En la mesa de los hermanos nunca debe faltar la lectura; pero no debe leer el que espontáneamente coja el libro, sino que ha de hacerlo uno determinado durante toda la semana, comenzando el domingo. 2 Este comenzará su servicio pidiendo a todos que oren por él después de la misa y de la comunión para que Dios aparte de él la altivez de espíritu. 3 Digan todos en el oratorio por tres veces este verso, pero comenzando por el mismo lector: «Señor, ábreme los labios, y mi boca proclamará tu alabanza». 4 Y así, recibida la bendición, comenzará su servicio. 5 Reinará allí un silencio absoluto, de modo que no se perciba rumor alguno ni otra voz que no sea la del lector. 6 Para ello sírvanse los monjes mutuamente las cosas que necesiten para comer y beber, de suerte que nadie precise pedir cosa alguna. 7 Y si algo se necesita, ha de pedirse con el leve sonido de un signo cualquiera y no de palabra. 8 Ni tenga allí nadie el atrevimiento de preguntar nada sobre la lectura misma o cualquier otra cosa, para no dar ocasión de hablar; 9 únicamente si el superior quiere, quizá, decir brevemente algunas palabras de edificación para los hermanos. 10 El hermano lector de semana puede tomar un poco de vino con agua antes de empezar a leer por razón de la santa comunión y para que no le resulte demasiado penoso permanecer en ayunas. 11 Y coma después con los semaneros de cocina y los servidores. 12 Nunca lean ni canten todos los hermanos por orden estricto, sino quienes puedan edificar a los oyentes.

Ante de empezar los capítulos de la Regla sobre la medida del comer y beber, san Benito nos habla de la lectura en el refectorio y el lector de semana, así como de la actitud y comportamiento que deben tener los oyentes.

El lector no debe ser cualquiera, sino aquel a quien se asigna esta tarea.
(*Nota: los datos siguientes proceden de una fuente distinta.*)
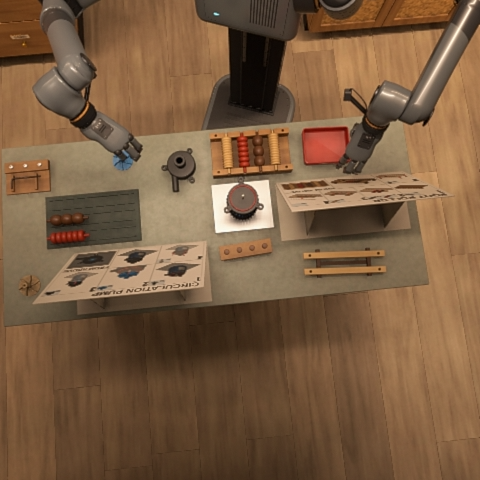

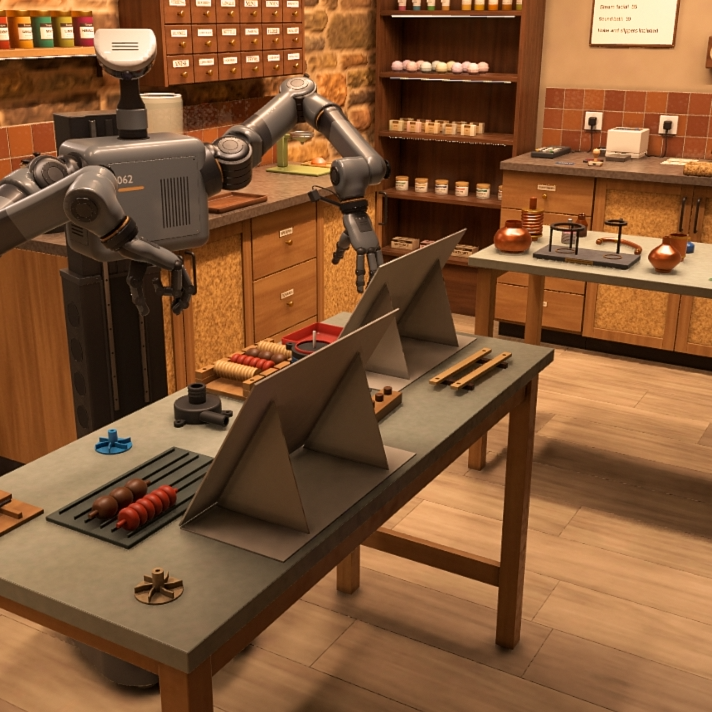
El lector debe pedir la bendición y orar para que la vanidad no le aleje de Dios.

El lector debe ser consciente de que su lectura debe edificar a los hermanos, no por sus cualidades personales, sino para que su tarea facilite la ayuda de Dios a los demás. Es el Señor quien abre los labios, para que proclamemos su alabanza, no por otra razón, ni menos para dar lugar a la vanidad. Es preciso ser consciente de edificar a los oyentes.
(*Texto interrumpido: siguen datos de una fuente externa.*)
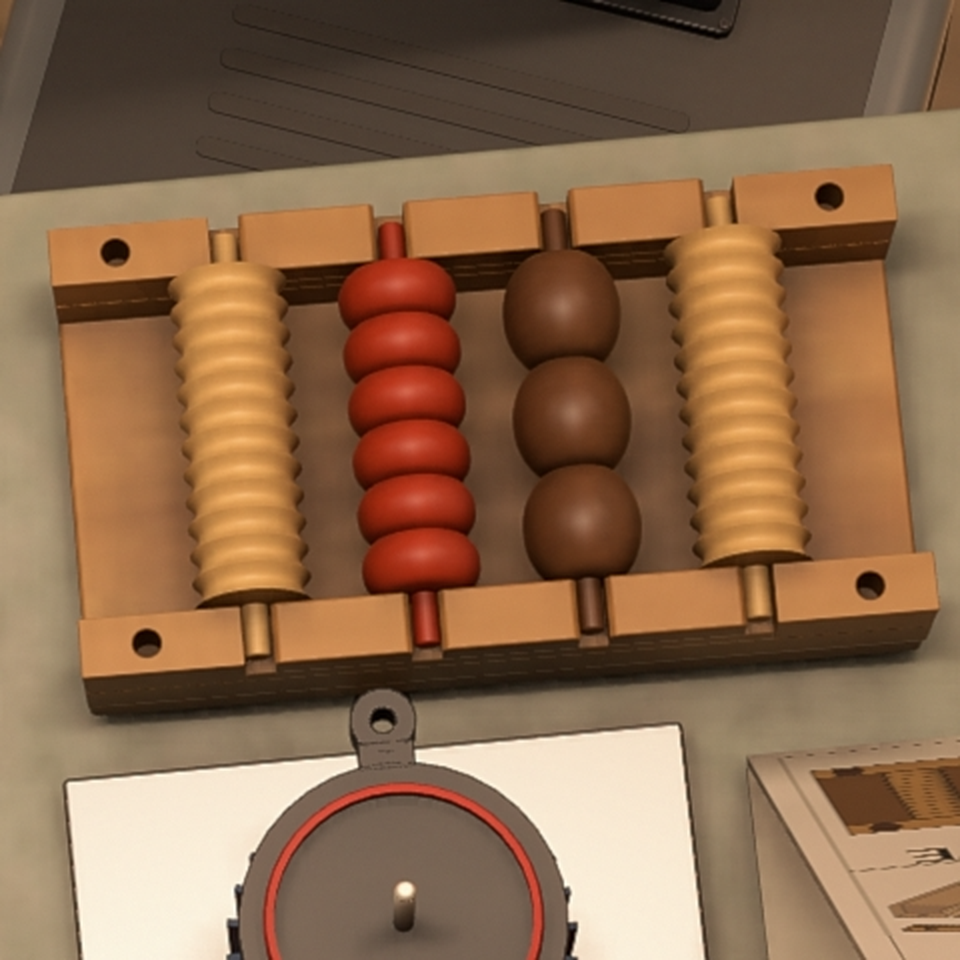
Textos doctrinales de los Padres de la Iglesia, o biografías de los santos, solemos escuchar en las lecturas. Se suelen presentar en ocasiones expresiones en otras lenguas. Si tenemos un cierto dominio de la lengua podemos edificar leyendo tal cual está, pero si no tenemos la seguridad de hacerlo bien parece lo más acertado obviar la versión en otras lenguas. Como también es importante poner atención en los pequeños detales de una coma, acento, terminación verbal… para no cambiar el sentido de lo que se lee.

En otras ocasiones, involuntariamente podemos elevar una plagaría al Señor que no acaba de concordar con el sentido que le quería dar su redactor original.

A modo de ejemplo podríamos recordar las plegarias de hace unas semanas en vísperas: el salmista pedía “soledad” para los obispos, lo cual es bueno que la tengan y que les permitiera siempre un contacto directo con el Señor, pero lo que seguramente quería pedir en dicha plegaria al Señor era “solicitud” para nuestros pastores. Una confusión curiosa, pues, por otro lado, cuando unos días después se leía la Regla en la Sala Capitular acerca de que el decano debía actuar con “soledad”, cuando la Regla dice “solicitud”.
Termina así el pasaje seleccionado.